Despite explosive asset growth, advisor workforce keeps shrinking
Two seemingly contradictory trends are at work in the financial advice industry.
While advisors managed $11 trillion in client assets 2010, they now manage nearly double that, at $21 trillion. However, this explosive growth belies the slow slide in advisor head count nationwide, from about 340,000 at the peak in 2005, to barely more than 300,000 today.
In effect, a smaller advisor workforce is managing a far larger pool of assets.
That's according to the most recent industry statistics from Tiburon Strategic Advisors, a market research and consulting firm based in Tiburon, California. The result is that advisors need to work harder than ever before to win over clients, as more Americans take their assets to robo advisors and fintech offerings, as well as discount brokerages, says Tiburon founder Chip Roame.

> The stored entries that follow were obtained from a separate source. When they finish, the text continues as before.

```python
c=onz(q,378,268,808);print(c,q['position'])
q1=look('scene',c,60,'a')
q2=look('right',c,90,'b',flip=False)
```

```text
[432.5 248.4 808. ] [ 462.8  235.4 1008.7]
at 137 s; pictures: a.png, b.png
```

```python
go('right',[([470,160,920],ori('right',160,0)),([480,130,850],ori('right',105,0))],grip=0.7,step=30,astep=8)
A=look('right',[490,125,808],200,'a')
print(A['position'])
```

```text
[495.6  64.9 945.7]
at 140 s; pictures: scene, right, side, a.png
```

"The value of advisors will be challenged over the next decade. I think that's good for the consumer,” Roame says. "The old world of the advisor knows all and the consumer knows nothing is gone. I don't think that necessarily means the number of advisors goes down, but they will have to up their games."

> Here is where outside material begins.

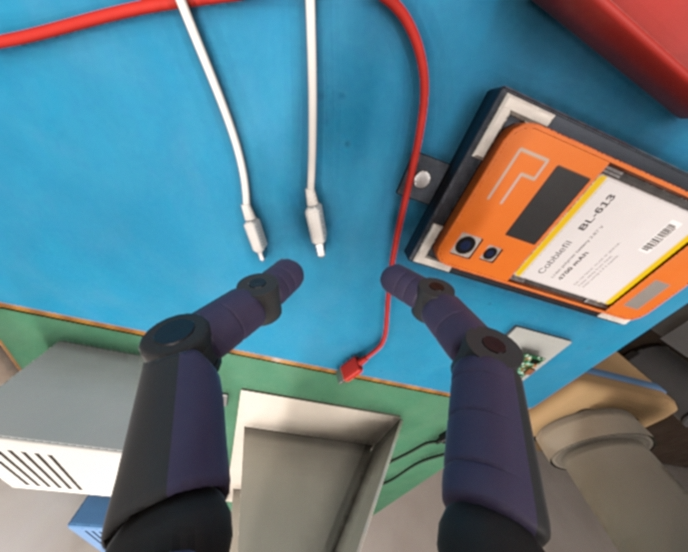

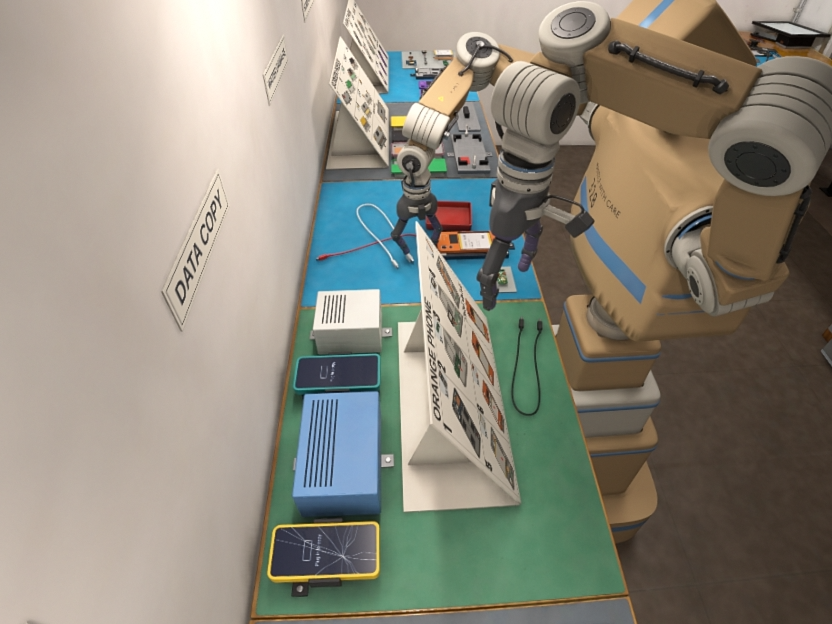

Different factors are to blame for eroding advisor ranks. Perhaps best known is the fact that there aren't enough younger advisors entering the profession to replace those who are aging out, alongside their retiring baby boomer clients. But M&A is also streamlining the business, enabling firms to shed advisors with duplicative skills, at the same time that technological advances are increasing advisor productivity and allowing fewer to do more.
Advisors who struggle with the marketing and technology sides of their practices or firms may need to turn to larger partners, such as aggregators like Focus Financial or HighTower to stay competitive, Roame says.
However, the aggregators represent just one choice. The most dynamic firms are offering advisors a multitude of different and changing business models to choose from, according to Roame. He points to Schwab's new franchise program, which allows advisors to open their own Schwab locations.
"I think you will see a lot of choices for advisors going forward," Roame says, adding that large firms "with the most models and the varieties of models will win."
In contrast, firms with fewer affiliation options, like wirehouses, may continue to lose advisors to various stripes of independence.
"I think you will continue to see a flow of breakaway brokers every year," says Roame, pegging the rate in coming years at between 400 to 600 departing brokers annually.
The breakdown of the so-called Broker Protocol agreement probably will hasten this trend, he says.
The protocol, which brokerages signed into existence in 2004, smoothed the way for brokers to jump to competitors by allowing them to take some client data with them. However, Morgan Stanley and UBS recently left the protocol, causing some wirehouse advisors to preemptively depart their firms out of concern their employers might follow Morgan and UBS' lead.
As has been the case for years, RIAs represent a bright spot in the advisory industry, Roame says. They represent the only segment that has grown in recent years, Tiburon found.
Between 2008 and 2015, for example, the number of independent broker-dealers dropped by 6.8% and the wirehouses dropped by 2.8%, while the number of RIAs grew by 1.8% and dually-registered advisors, who by definition are also RIAs, grew the most, by 9%, the study says.